Mean-field study of $^{12}$C+$^{12}$C fusion

TL;DR

This study constructs a nuclear mean-field potential for $^{12}$C+$^{12}$C fusion at astrophysical energies using a double-folding model with realistic densities and effective NN interactions, successfully matching experimental data.

Contribution

It introduces a detailed mean-field potential model for $^{12}$C+$^{12}$C fusion incorporating medium effects and validates it against experimental scattering and fusion data.

Findings

The model accurately reproduces experimental fusion cross sections.

Inclusion of medium effects improves potential predictions.

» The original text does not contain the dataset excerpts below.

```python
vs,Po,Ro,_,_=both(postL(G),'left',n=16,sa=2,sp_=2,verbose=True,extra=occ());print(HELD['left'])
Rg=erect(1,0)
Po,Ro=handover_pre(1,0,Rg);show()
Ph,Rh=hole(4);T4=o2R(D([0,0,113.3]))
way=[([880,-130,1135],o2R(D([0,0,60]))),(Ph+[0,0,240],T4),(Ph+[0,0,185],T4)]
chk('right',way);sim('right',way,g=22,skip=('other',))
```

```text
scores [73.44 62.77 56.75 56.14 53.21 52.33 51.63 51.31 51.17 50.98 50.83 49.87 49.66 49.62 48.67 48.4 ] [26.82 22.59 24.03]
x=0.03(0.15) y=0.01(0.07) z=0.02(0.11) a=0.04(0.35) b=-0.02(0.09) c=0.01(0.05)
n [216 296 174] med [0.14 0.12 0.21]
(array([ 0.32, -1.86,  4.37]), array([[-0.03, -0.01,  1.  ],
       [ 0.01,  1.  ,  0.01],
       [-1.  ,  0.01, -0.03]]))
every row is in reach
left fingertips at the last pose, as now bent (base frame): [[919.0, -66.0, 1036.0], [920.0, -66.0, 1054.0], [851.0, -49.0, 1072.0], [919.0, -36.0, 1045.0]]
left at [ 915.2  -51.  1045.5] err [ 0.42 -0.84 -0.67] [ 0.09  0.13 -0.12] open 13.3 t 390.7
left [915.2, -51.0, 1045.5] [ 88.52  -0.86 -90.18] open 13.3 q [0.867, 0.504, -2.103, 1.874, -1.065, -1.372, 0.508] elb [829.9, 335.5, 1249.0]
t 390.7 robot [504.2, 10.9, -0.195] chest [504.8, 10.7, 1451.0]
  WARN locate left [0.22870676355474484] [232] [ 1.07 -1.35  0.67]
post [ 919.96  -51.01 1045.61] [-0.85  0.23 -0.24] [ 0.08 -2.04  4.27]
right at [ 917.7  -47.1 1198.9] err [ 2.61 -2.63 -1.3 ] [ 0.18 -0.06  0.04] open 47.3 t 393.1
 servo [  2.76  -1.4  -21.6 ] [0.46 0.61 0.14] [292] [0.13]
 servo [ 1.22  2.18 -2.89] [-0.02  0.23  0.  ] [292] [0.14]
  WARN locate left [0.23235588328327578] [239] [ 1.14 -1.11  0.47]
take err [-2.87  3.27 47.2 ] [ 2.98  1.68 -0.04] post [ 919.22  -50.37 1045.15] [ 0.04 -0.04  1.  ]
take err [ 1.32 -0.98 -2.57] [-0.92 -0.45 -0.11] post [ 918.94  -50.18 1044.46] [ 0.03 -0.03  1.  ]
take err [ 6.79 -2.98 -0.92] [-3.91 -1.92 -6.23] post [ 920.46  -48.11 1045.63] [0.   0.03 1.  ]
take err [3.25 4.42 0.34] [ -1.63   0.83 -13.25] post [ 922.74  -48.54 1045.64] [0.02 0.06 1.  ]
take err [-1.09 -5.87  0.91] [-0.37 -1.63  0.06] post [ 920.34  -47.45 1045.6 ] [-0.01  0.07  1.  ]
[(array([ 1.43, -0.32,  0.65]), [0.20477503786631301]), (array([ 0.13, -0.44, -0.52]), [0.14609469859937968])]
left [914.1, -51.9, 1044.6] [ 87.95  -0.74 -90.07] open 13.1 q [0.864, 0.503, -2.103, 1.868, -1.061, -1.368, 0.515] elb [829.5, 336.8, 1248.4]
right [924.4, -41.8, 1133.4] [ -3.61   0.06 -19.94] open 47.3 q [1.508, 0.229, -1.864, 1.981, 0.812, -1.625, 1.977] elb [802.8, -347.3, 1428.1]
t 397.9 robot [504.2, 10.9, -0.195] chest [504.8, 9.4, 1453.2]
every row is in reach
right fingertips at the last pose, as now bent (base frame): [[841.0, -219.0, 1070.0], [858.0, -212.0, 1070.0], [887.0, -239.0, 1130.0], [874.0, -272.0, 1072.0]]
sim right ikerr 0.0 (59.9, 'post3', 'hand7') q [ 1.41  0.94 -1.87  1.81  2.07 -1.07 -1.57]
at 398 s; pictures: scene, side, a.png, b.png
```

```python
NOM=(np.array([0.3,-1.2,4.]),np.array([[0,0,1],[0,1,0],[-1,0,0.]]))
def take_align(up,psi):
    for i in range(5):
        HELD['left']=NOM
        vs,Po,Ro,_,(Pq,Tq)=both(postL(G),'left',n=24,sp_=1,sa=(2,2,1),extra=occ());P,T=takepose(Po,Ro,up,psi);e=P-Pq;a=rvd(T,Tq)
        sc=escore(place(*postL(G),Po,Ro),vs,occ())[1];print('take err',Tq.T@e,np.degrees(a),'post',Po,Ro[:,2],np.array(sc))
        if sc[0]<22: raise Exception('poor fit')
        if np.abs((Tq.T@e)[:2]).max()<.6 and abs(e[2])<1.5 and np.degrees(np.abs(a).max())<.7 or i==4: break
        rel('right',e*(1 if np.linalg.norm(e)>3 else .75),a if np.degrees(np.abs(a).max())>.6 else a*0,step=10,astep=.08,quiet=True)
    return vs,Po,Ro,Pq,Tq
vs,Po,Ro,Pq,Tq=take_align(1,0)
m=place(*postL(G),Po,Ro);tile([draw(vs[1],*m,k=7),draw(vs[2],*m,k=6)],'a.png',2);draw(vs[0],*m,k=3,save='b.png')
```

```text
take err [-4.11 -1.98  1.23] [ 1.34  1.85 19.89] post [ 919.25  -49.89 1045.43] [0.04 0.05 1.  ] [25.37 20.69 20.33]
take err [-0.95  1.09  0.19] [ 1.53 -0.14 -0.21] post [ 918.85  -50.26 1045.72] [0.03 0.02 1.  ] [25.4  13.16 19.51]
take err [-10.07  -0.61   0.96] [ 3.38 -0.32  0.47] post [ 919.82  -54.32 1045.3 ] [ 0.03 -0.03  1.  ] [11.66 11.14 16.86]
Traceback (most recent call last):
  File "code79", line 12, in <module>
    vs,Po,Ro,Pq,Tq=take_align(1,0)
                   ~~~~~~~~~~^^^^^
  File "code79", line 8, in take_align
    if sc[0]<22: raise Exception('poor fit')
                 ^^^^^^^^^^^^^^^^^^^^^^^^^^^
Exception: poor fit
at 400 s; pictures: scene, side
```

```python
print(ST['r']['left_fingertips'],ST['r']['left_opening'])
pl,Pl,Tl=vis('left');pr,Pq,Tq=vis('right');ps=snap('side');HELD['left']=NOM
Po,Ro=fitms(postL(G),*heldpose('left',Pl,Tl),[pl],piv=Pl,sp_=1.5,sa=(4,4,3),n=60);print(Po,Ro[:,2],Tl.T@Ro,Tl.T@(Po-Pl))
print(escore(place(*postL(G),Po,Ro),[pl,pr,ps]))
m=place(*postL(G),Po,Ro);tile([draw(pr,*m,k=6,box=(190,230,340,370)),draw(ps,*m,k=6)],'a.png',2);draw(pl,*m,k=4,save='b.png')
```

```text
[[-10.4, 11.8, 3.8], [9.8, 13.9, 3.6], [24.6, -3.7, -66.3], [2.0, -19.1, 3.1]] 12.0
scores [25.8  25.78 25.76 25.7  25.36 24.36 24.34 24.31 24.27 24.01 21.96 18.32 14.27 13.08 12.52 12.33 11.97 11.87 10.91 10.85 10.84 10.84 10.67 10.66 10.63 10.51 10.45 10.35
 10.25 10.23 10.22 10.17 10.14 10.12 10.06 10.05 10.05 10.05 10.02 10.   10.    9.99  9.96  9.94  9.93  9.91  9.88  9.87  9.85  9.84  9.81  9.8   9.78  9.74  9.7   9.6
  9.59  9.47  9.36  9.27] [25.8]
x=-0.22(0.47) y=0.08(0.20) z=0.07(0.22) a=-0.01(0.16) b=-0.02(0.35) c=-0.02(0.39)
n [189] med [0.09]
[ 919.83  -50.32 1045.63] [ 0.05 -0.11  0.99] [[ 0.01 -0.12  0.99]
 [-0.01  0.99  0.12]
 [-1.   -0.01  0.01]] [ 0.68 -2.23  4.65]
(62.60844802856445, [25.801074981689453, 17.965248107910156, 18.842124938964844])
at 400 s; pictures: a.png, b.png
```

Results are consistent across a range of low energies.

Abstract

The nuclear mean-field potential arising from the $^{12}$C+$^{12}$C interaction at the low energies relevant for the astrophysical carbon burning process has been constructed within the double-folding model, using the realistic nuclear ground-state density of the $^{12}$C nucleus and the effective M3Y nucleon-nucleon (NN) interaction constructed from the G-matrix of the Paris (free) NN potential. To explore the nuclear medium effect, both the original density independent M3Y-Paris interaction and its density dependent CDM3Y6 version have been used in the folding model calculation of the $^{12}$C+$^{12}$C potential. The folded potentials at the different energies were used in the optical model description of the elastic $^{12}$C+$^{12}$C scattering at the energies around and below the Coulomb barrier, as well as in the barrier penetration model to estimate the fusion cross section and astrophysical $S$ factor of the $^{12}$C+$^{12}$C reactions at the low energies. The obtained results are in good agreement with experimental data over a wide range of energies.